Jeremy Pais, Scott J. South and Kyle Crowder
Using geo-referenced data from the Panel Study of Income Dynamics, in conjunction with decennial census data, this research examines metropolitan-area variation in the ability of residentially mobile blacks, Hispanics, and whites to convert their income into two types of neighborhood outcomes—neighborhood racial composition and neighborhood socioeconomic status. For destination tract racial composition, we find strong and near-universal support for the “weak version” of place stratification theory; relative to whites, the effect of individual income on the percent of the destination tract population that is non-Hispanic white is stronger for blacks and Hispanics, but even the highest earning minority group members move to tracts that are “less white” than the tracts that the highest-earning whites move to. In contrast, for moves into neighborhoods characterized by higher levels of average family income, we find substantial heterogeneity across metropolitan areas in minorities' capacity to convert income into neighborhood quality. A slight majority of metropolitan areas evince support for the “strong version” of place stratification theory, in which blacks and Hispanics are less able than whites to convert income into neighborhood socioeconomic status. However, a nontrivial number of metropolitan areas also evince support for spatial assimilation theory, where the highest-earning minorities achieve neighborhood parity with the highest-earning whites. Several metropolitan-area characteristics, including residential segregation, racial and ethnic composition, immigrant population size, poverty rates, and municipal fragmentation, emerge as significant predictors of minority-white differences in neighborhood attainment.

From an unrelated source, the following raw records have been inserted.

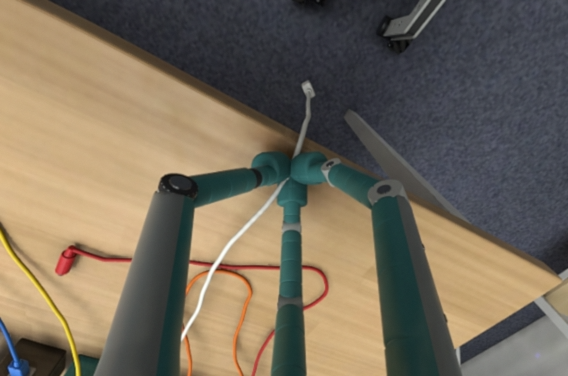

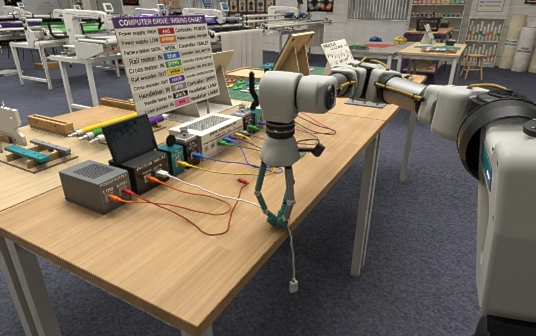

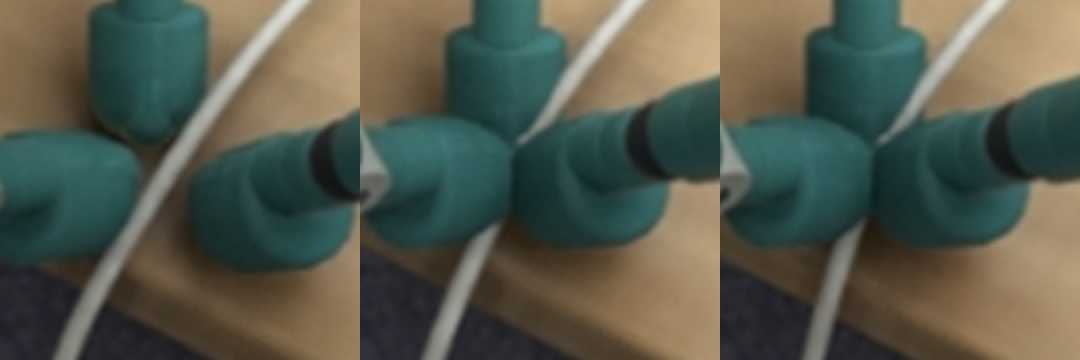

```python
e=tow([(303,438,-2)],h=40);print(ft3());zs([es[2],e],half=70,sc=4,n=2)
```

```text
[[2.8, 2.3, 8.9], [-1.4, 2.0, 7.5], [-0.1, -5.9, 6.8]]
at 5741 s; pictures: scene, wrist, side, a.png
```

Choking on Modernity: A Human Ecology of Air Pollution
Richard York and Eugene A. Rosa
Ground-level air pollution has serious effects on the natural environment and human health, but it has not received the same attention in the sociological literature as the greenhouse gases polluting the upper atmosphere. To address questions about the effects of social structural forces on environmental impacts, we analyze cross-national time-series data (1990–2000) to assess influences on the emission of ground-level air pollutants: sulfur dioxide, nitrogen oxides, carbon monoxide, and non-methane volatile organic compounds. Drawing on human ecological theory, we move beyond previous analyses by assessing demographic effects on pollution emissions in a nuanced way by dividing population into the number of households and average household size. We found that the number of households has a greater effect on SO2 emissions than average household size. This suggests that the effect of population on the environment is not simply due to its size and growth, but also to its distribution across households. The difference we found has important implications, since the global growth rate in the number of households is greater than the growth rate in population. Furthermore, while the population growth rate in less developed nations is over four times that in developed nations, the household growth rate is only double. This finding suggests that developed nations will contribute more to air pollution in the coming years than would be assumed based on population growth alone.